Num trabalho de uma semana, 39 árvores adultas de espécies como Angico Vermelho, Jatobá, Ypê Branco e Pau-ferro estão “mudando de endereço” em Anápolis. Tecnicamente, estão sendo transplantadas, ou seja, estão sendo removidas de um local e replantadas em outro, preservando sua estrutura e saúde.
A maioria das espécies está sendo levada para uma área de preservação permanente (APP) no bairro Jundiaí, próxima onde será erguido um empreendimento comercial. Uma das 39 árvores, um jatobá, foi transplantado para o parque Jaiara, que está sendo revitalizado pela prefeitura.
Nove profissionais estão diretamente envolvidos com a operação, que ainda precisa de um guindaste de 70 toneladas, um caminhão muck, uma escavadeira e uma retro-escavadeira. O processo é inédita na cidade e foi concluído na sexta-feira (26).
“É uma operação bastante complexa, porque além do peso, da altura das árvores, há todo um protocolo para a retirada das espécies de moda a evitar ao máximo o estresse da planta. Para se ter uma ideia, para a retirada e o transporte de cada árvore para o local de seu novo habitat leva-se, em média, duas horas horas cada uma”, explica o engenheiro civil Cláudio Rodrigo, à frente do trabalho.
Antes da retirada e transporte das árvores, o engenheiro explica que outras duas etapas de preparação para o transplante foram realizadas desde o mês de abril. “A primeira fase é a da poda de alguns galhos, para diminuir a carga. Depois, temos a segunda etapa que chamamos de sangria das raízes, que consiste em escavar em volta da árvore, num raio de mais ou menos 1,80m e depois passamos à volta das raízes expostas um plástico filme, para a árvores não perder aquele adubo natural da terra”, explica o engenheiro.
O objetivo principal deste cuidado prévio visou manter as condições de saúde das espécies. “Desde a fase em que fizemos a poda, passando pela segunda fase quando fazemos a sangria das raízes, todos os dias jogamos água nelas. Inclusive designamos um funcionário só para este trabalho”, destaca.
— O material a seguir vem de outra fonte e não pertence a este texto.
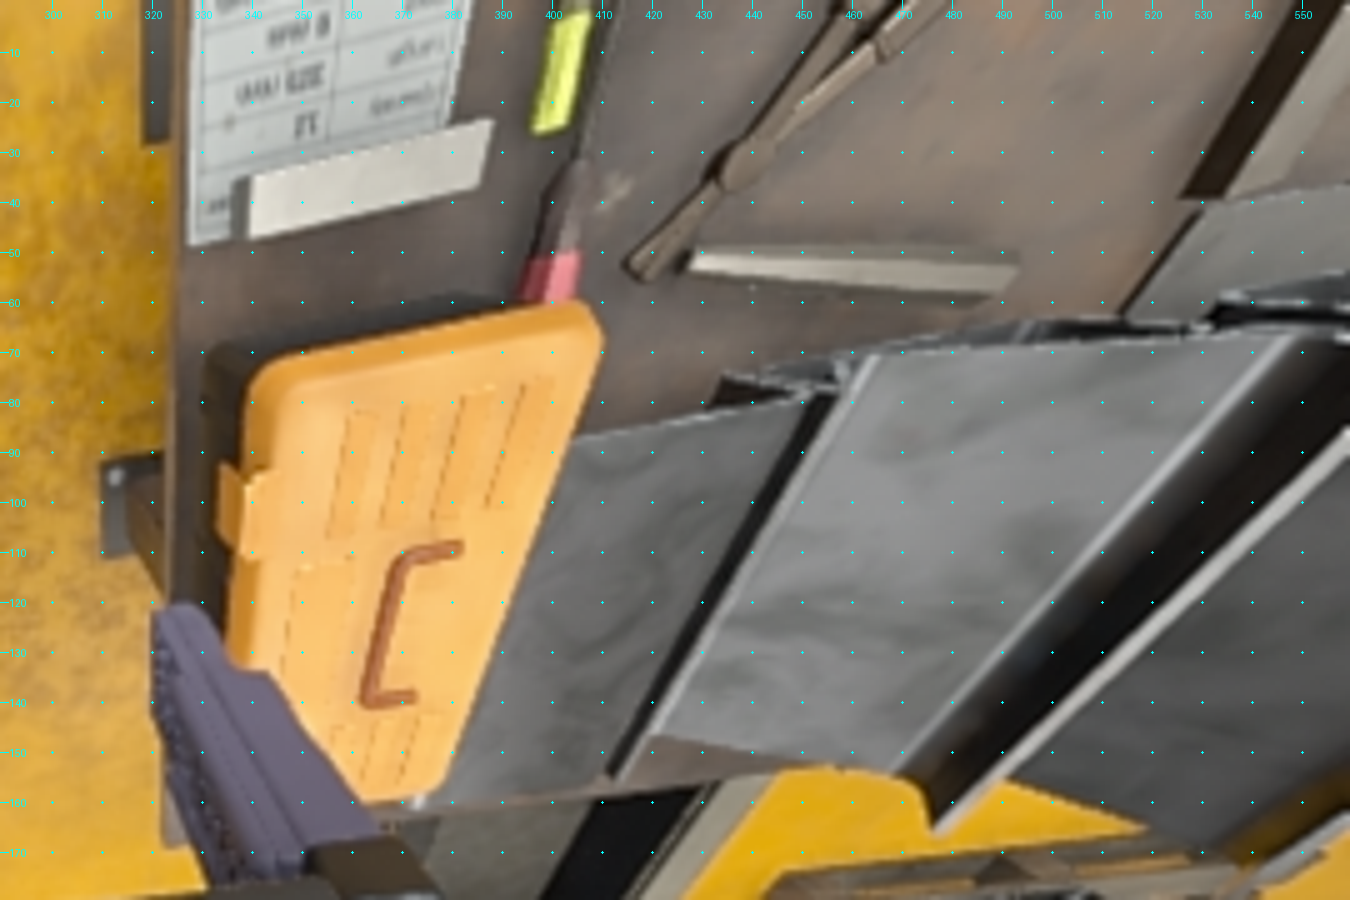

Cláudio esclarece que para fazer o replantio das árvores há outro cuidado muito importante. “Nós replantamos as árvores no sentido do sol nascente, porque ela já está acostumada com o sol nascer naquela posição. Então, identificamos qual era essa posição e marcamos certinho os locais onde cada uma será replantada”, explica o engenheiro responsável pela coordenação dos trabalhos.
O engenheiro explica que as árvores serão replantadas na área de preservação que está dentro do próprio terreno do Complexo Franciscano, a 30 metros da margem de um córrego que corta o espaço de preservação. “O fato de serem replantadas próximo ao córrego é muito positivo, pois é uma região bem aflorada. Sem falar que é o mesmo solo com o qual elas estão acostumadas”, esclarece o engenheiro.
Após serem replantadas, as 39 árvores seguirão sendo acompanhadas por mais dois meses, sendo irrigadas diariamente. “Neste período, vamos continuar regando as espécies, apesar do terreno ser aflorado, e haverá o acompanhamento do biólogo também”, conclui.
“São espécies plantadas pelos primeiros frades franciscanos que chegaram em Anápolis. Então, além de valor ambiental, elas também têm uma relevância histórica e sentimental”, frisa o diretor da empresa responsável, Juliano Santos.